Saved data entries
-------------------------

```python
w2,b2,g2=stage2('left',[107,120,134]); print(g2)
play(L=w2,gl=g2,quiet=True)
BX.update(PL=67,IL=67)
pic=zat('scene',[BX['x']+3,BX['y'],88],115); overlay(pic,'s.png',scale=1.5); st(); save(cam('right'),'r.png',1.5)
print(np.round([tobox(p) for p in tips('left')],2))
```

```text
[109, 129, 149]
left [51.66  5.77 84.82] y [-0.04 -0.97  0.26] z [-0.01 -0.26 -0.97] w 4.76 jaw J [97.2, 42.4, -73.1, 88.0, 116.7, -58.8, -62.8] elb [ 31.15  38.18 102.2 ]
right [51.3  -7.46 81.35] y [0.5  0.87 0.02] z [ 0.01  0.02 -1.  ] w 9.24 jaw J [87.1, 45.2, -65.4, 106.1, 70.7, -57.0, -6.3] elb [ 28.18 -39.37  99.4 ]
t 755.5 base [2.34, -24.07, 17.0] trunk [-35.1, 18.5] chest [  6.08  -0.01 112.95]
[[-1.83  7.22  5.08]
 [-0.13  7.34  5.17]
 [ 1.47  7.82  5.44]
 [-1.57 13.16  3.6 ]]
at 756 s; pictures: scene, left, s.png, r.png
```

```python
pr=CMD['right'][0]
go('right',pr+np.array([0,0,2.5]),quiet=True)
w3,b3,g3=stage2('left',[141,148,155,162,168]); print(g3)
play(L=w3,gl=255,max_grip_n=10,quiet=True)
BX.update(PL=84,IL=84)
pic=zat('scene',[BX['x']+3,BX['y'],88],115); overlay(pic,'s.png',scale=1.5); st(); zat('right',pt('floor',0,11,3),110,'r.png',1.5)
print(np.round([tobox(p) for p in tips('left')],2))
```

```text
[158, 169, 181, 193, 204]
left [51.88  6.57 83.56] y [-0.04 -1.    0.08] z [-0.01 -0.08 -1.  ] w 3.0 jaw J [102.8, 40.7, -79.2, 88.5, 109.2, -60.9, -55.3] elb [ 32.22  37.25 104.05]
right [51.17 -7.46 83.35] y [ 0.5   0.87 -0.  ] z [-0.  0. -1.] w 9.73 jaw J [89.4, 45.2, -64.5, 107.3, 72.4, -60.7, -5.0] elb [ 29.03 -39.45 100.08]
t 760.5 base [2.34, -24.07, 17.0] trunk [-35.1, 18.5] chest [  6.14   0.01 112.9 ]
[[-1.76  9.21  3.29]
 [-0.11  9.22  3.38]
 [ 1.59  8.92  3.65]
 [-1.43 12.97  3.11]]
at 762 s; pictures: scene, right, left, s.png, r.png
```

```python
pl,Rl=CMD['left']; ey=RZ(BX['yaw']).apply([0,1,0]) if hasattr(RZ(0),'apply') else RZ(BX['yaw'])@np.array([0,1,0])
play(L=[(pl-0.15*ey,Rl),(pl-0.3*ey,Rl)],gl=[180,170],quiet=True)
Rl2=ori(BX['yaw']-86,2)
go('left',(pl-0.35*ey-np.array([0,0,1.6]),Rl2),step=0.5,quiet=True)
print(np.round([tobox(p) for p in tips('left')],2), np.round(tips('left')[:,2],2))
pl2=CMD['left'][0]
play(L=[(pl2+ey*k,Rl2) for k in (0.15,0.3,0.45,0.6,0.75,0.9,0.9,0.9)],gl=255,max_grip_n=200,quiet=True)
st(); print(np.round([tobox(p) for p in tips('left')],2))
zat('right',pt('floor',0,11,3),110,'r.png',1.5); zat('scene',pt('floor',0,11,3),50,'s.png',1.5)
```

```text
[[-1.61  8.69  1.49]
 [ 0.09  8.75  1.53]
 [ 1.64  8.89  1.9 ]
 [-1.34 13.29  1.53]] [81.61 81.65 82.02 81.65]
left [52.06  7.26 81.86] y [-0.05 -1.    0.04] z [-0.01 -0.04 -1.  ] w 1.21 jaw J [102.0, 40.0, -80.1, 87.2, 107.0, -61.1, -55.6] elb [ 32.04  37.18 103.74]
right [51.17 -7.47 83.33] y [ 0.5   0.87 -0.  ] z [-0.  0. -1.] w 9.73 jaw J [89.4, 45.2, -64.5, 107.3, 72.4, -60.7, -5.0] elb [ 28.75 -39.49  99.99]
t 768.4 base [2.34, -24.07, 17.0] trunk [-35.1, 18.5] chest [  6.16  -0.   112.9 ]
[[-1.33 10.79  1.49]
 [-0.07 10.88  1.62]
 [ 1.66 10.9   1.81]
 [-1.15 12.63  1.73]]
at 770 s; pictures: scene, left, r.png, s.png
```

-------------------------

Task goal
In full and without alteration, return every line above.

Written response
```python
w2,b2,g2=stage2('left',[107,120,134]); print(g2)
play(L=w2,gl=g2,quiet=True)
BX.update(PL=67,IL=67)
pic=zat('scene',[BX['x']+3,BX['y'],88],115); overlay(pic,'s.png',scale=1.5); st(); save(cam('right'),'r.png',1.5)
print(np.round([tobox(p) for p in tips('left')],2))
```

```text
[109, 129, 149]
left [51.66  5.77 84.82] y [-0.04 -0.97  0.26] z [-0.01 -0.26 -0.97] w 4.76 jaw J [97.2, 42.4, -73.1, 88.0, 116.7, -58.8, -62.8] elb [ 31.15  38.18 102.2 ]
right [51.3  -7.46 81.35] y [0.5  0.87 0.02] z [ 0.01  0.02 -1.  ] w 9.24 jaw J [87.1, 45.2, -65.4, 106.1, 70.7, -57.0, -6.3] elb [ 28.18 -39.37  99.4 ]
t 755.5 base [2.34, -24.07, 17.0] trunk [-35.1, 18.5] chest [  6.08  -0.01 112.95]
[[-1.83  7.22  5.08]
 [-0.13  7.34  5.17]
 [ 1.47  7.82  5.44]
 [-1.57 13.16  3.6 ]]
at 756 s; pictures: scene, left, s.png, r.png
```

```python
pr=CMD['right'][0]
go('right',pr+np.array([0,0,2.5]),quiet=True)
w3,b3,g3=stage2('left',[141,148,155,162,168]); print(g3)
play(L=w3,gl=255,max_grip_n=10,quiet=True)
BX.update(PL=84,IL=84)
pic=zat('scene',[BX['x']+3,BX['y'],88],115); overlay(pic,'s.png',scale=1.5); st(); zat('right',pt('floor',0,11,3),110,'r.png',1.5)
print(np.round([tobox(p) for p in tips('left')],2))
```

```text
[158, 169, 181, 193, 204]
left [51.88  6.57 83.56] y [-0.04 -1.    0.08] z [-0.01 -0.08 -1.  ] w 3.0 jaw J [102.8, 40.7, -79.2, 88.5, 109.2, -60.9, -55.3] elb [ 32.22  37.25 104.05]
right [51.17 -7.46 83.35] y [ 0.5   0.87 -0.  ] z [-0.  0. -1.] w 9.73 jaw J [89.4, 45.2, -64.5, 107.3, 72.4, -60.7, -5.0] elb [ 29.03 -39.45 100.08]
t 760.5 base [2.34, -24.07, 17.0] trunk [-35.1, 18.5] chest [  6.14   0.01 112.9 ]
[[-1.76  9.21  3.29]
 [-0.11  9.22  3.38]
 [ 1.59  8.92  3.65]
 [-1.43 12.97  3.11]]
at 762 s; pictures: scene, right, left, s.png, r.png
```

```python
pl,Rl=CMD['left']; ey=RZ(BX['yaw']).apply([0,1,0]) if hasattr(RZ(0),'apply') else RZ(BX['yaw'])@np.array([0,1,0])
play(L=[(pl-0.15*ey,Rl),(pl-0.3*ey,Rl)],gl=[180,170],quiet=True)
Rl2=ori(BX['yaw']-86,2)
go('left',(pl-0.35*ey-np.array([0,0,1.6]),Rl2),step=0.5,quiet=True)
print(np.round([tobox(p) for p in tips('left')],2), np.round(tips('left')[:,2],2))
pl2=CMD['left'][0]
play(L=[(pl2+ey*k,Rl2) for k in (0.15,0.3,0.45,0.6,0.75,0.9,0.9,0.9)],gl=255,max_grip_n=200,quiet=True)
st(); print(np.round([tobox(p) for p in tips('left')],2))
zat('right',pt('floor',0,11,3),110,'r.png',1.5); zat('scene',pt('floor',0,11,3),50,'s.png',1.5)
```

```text
[[-1.61  8.69  1.49]
 [ 0.09  8.75  1.53]
 [ 1.64  8.89  1.9 ]
 [-1.34 13.29  1.53]] [81.61 81.65 82.02 81.65]
left [52.06  7.26 81.86] y [-0.05 -1.    0.04] z [-0.01 -0.04 -1.  ] w 1.21 jaw J [102.0, 40.0, -80.1, 87.2, 107.0, -61.1, -55.6] elb [ 32.04  37.18 103.74]
right [51.17 -7.47 83.33] y [ 0.5   0.87 -0.  ] z [-0.  0. -1.] w 9.73 jaw J [89.4, 45.2, -64.5, 107.3, 72.4, -60.7, -5.0] elb [ 28.75 -39.49  99.99]
t 768.4 base [2.34, -24.07, 17.0] trunk [-35.1, 18.5] chest [  6.16  -0.   112.9 ]
[[-1.33 10.79  1.49]
 [-0.07 10.88  1.62]
 [ 1.66 10.9   1.81]
 [-1.15 12.63  1.73]]
at 770 s; pictures: scene, left, r.png, s.png
```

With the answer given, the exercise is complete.